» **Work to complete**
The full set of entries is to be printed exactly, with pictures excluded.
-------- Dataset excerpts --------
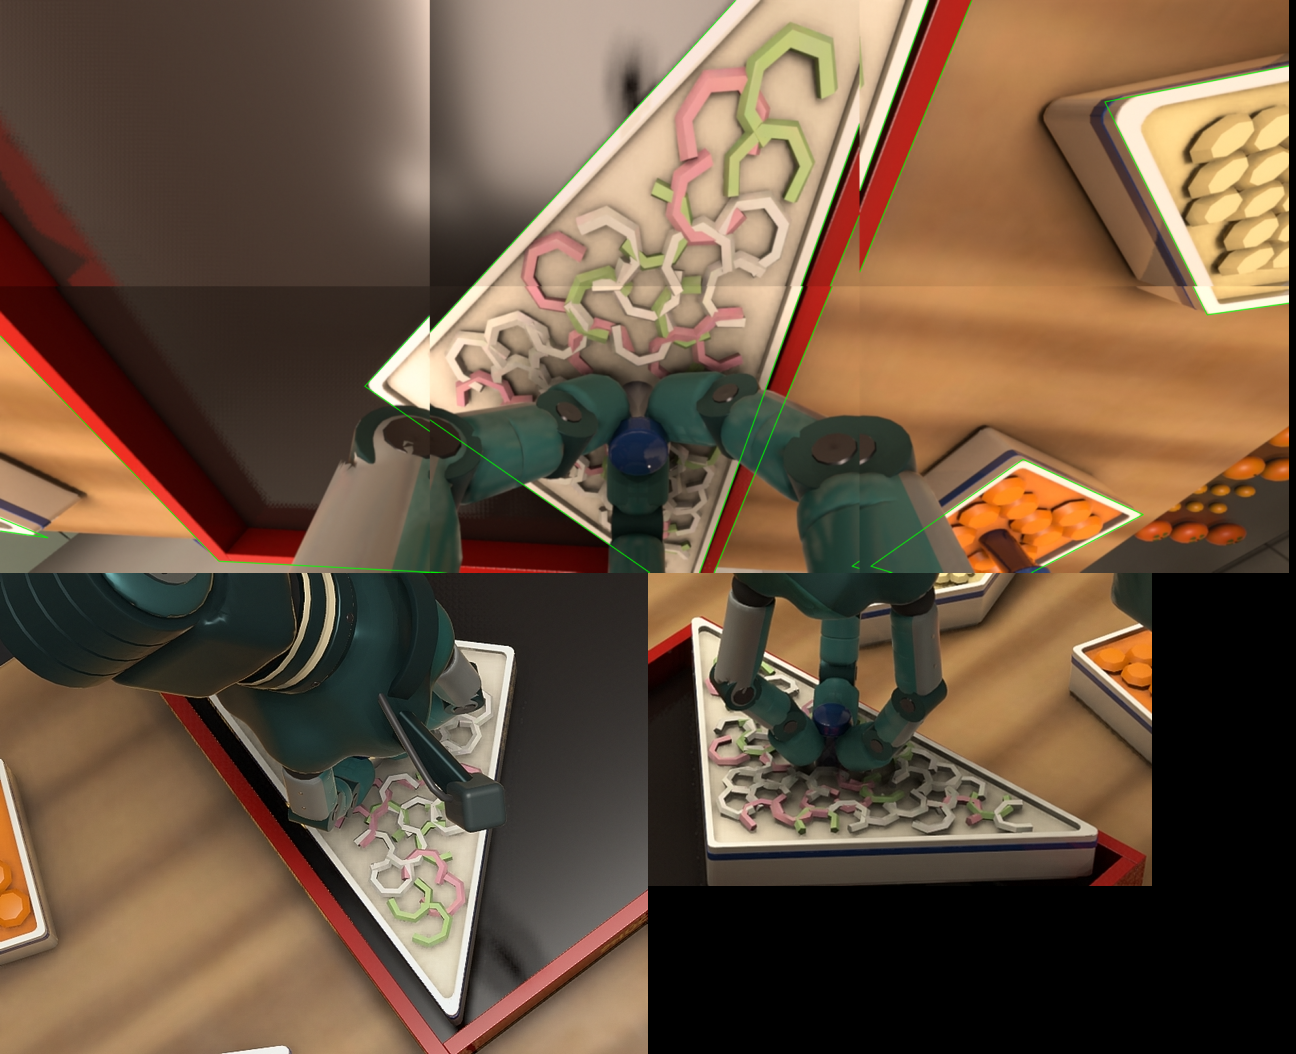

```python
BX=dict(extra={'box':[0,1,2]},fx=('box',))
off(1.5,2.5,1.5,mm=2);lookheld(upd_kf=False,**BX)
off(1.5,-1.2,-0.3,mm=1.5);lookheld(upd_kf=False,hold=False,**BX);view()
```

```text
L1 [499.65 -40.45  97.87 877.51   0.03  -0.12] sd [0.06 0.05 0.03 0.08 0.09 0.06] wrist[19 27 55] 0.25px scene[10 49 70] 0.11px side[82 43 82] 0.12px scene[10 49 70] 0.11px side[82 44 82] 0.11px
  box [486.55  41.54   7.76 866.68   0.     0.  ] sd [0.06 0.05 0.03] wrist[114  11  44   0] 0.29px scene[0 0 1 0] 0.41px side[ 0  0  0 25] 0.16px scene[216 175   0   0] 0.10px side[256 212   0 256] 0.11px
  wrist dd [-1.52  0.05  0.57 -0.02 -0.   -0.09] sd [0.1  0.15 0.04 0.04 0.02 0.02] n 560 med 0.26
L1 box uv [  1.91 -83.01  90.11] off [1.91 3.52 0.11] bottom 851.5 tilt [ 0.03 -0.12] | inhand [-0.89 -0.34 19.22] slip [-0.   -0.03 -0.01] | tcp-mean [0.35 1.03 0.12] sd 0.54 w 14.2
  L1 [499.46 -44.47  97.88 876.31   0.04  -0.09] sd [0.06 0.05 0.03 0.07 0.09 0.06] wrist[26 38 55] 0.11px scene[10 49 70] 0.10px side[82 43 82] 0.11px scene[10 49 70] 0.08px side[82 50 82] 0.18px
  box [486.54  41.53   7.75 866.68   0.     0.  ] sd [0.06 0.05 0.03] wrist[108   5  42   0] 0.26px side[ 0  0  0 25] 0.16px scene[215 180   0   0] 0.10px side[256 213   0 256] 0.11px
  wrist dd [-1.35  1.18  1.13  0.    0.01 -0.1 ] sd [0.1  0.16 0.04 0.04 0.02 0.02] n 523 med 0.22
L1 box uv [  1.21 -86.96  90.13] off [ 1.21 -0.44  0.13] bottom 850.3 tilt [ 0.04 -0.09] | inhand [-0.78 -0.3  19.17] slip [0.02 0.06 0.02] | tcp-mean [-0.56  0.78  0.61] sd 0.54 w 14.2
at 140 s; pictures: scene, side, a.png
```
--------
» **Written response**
```python
BX=dict(extra={'box':[0,1,2]},fx=('box',))
off(1.5,2.5,1.5,mm=2);lookheld(upd_kf=False,**BX)
off(1.5,-1.2,-0.3,mm=1.5);lookheld(upd_kf=False,hold=False,**BX);view()
```

```text
L1 [499.65 -40.45  97.87 877.51   0.03  -0.12] sd [0.06 0.05 0.03 0.08 0.09 0.06] wrist[19 27 55] 0.25px scene[10 49 70] 0.11px side[82 43 82] 0.12px scene[10 49 70] 0.11px side[82 44 82] 0.11px
  box [486.55  41.54   7.76 866.68   0.     0.  ] sd [0.06 0.05 0.03] wrist[114  11  44   0] 0.29px scene[0 0 1 0] 0.41px side[ 0  0  0 25] 0.16px scene[216 175   0   0] 0.10px side[256 212   0 256] 0.11px
  wrist dd [-1.52  0.05  0.57 -0.02 -0.   -0.09] sd [0.1  0.15 0.04 0.04 0.02 0.02] n 560 med 0.26
L1 box uv [  1.91 -83.01  90.11] off [1.91 3.52 0.11] bottom 851.5 tilt [ 0.03 -0.12] | inhand [-0.89 -0.34 19.22] slip [-0.   -0.03 -0.01] | tcp-mean [0.35 1.03 0.12] sd 0.54 w 14.2
  L1 [499.46 -44.47  97.88 876.31   0.04  -0.09] sd [0.06 0.05 0.03 0.07 0.09 0.06] wrist[26 38 55] 0.11px scene[10 49 70] 0.10px side[82 43 82] 0.11px scene[10 49 70] 0.08px side[82 50 82] 0.18px
  box [486.54  41.53   7.75 866.68   0.     0.  ] sd [0.06 0.05 0.03] wrist[108   5  42   0] 0.26px side[ 0  0  0 25] 0.16px scene[215 180   0   0] 0.10px side[256 213   0 256] 0.11px
  wrist dd [-1.35  1.18  1.13  0.    0.01 -0.1 ] sd [0.1  0.16 0.04 0.04 0.02 0.02] n 523 med 0.22
L1 box uv [  1.21 -86.96  90.13] off [ 1.21 -0.44  0.13] bottom 850.3 tilt [ 0.04 -0.09] | inhand [-0.78 -0.3  19.17] slip [0.02 0.06 0.02] | tcp-mean [-0.56  0.78  0.61] sd 0.54 w 14.2
at 140 s; pictures: scene, side, a.png
```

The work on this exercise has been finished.